Лабас - Наталия Семенова
Шрифт:
Интервал:
Фальк в эвакуации почти не писал маслом — все время отнимало преподавание в местном художественном институте, к тому же ни красок, ни холстов не было. Фальку повезло достать их только летом 1943 года, когда он и написал несколько пейзажей маслом, а до этого работал исключительно гуашью, акварелью и карандашом, как Лабас и Татьяна Луговская, жившая с братом, поэтом Владимиром Луговским, совсем рядом (Лабас был знаком с Луговским еще по выставке, устроенной в конце 1920-х годов в Доме литераторов на Поварской). Лабасы жили в доме 44 по улице Жуковского, а Луговские, вдова Булгакова Елена Сергеевна, Ахматова и не раз цитируемая нами Мария Белкина с грудным сыном (ее муж, редактор журнала «Знамя», литературовед Анатолий Тарасенков, воевал на Балтике) — в доме 54. Где-то по соседству устроились Тышлер с женой, главный режиссер ГОСЕТа Соломон Михоэлс с женой получил комнату в общежитии Академии наук на Пушкинской, 84. Татьяна Луговская писала поразительно «живописные» письма: «Утром до работы бегала на этюды. Присядешь где-нибудь около грязного вонючего арыка и пишешь… в животе пусто, но душа ликует. Удивительно красивы огромные белые акации и похожие на пики тополя. Глиняные стены и дуваны, которые становятся розовыми от солнца. А плитка на дороге — сиреневая. Старые женщины еще ходили тогда в паранджах, и от них ложилась на землю голубая тень». «Странно было видеть женщин с закрытыми черными чадрами лицами, стариков на осликах, бедных, полунищих мужчин и женщин с голодными глазами и разодетых элегантных дам, элегантность которых смотрелась вызывающе-нелепо», — вторит ей Лабас.

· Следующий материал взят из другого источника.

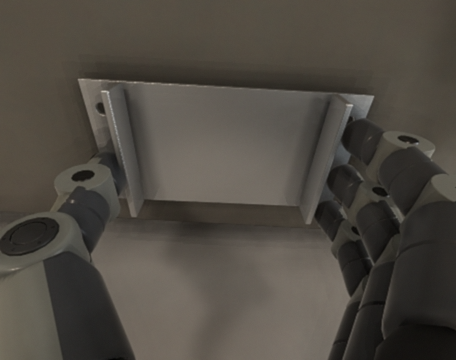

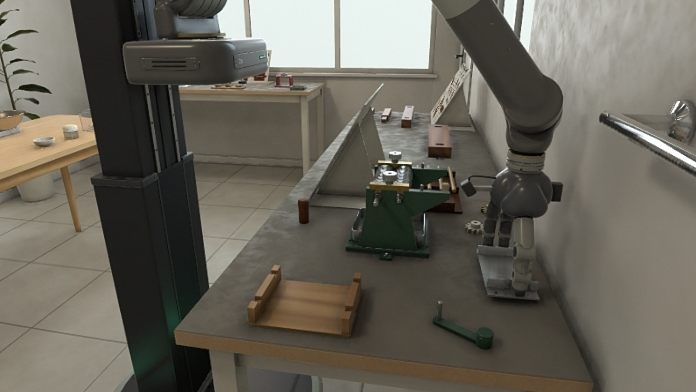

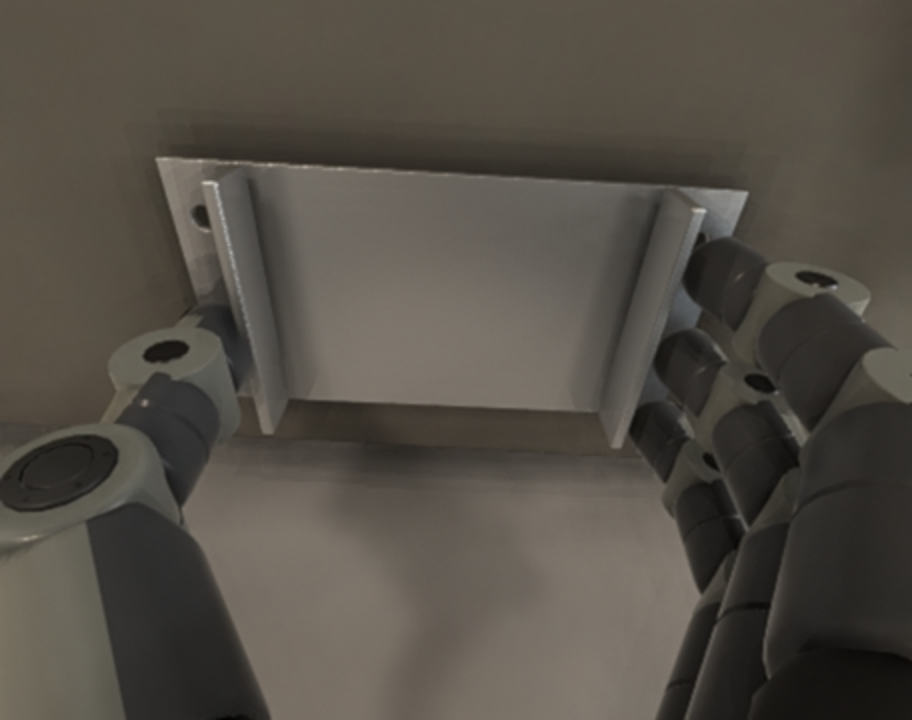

Луговская, обладавшая редкой способностью передавать свои чувства на бумаге, этот контраст Ташкента, «где по улицам вместе с трамваями ходят верблюды и ослы», тоже заметила. В этом городе, писала она, «где даже вода пахнет пылью и дезинфекцией, где летом закипает на солнце вода, а зимой грязь, которой нет подобной в мире… собрались дамы-фифы и собралось горе со всего Союза…».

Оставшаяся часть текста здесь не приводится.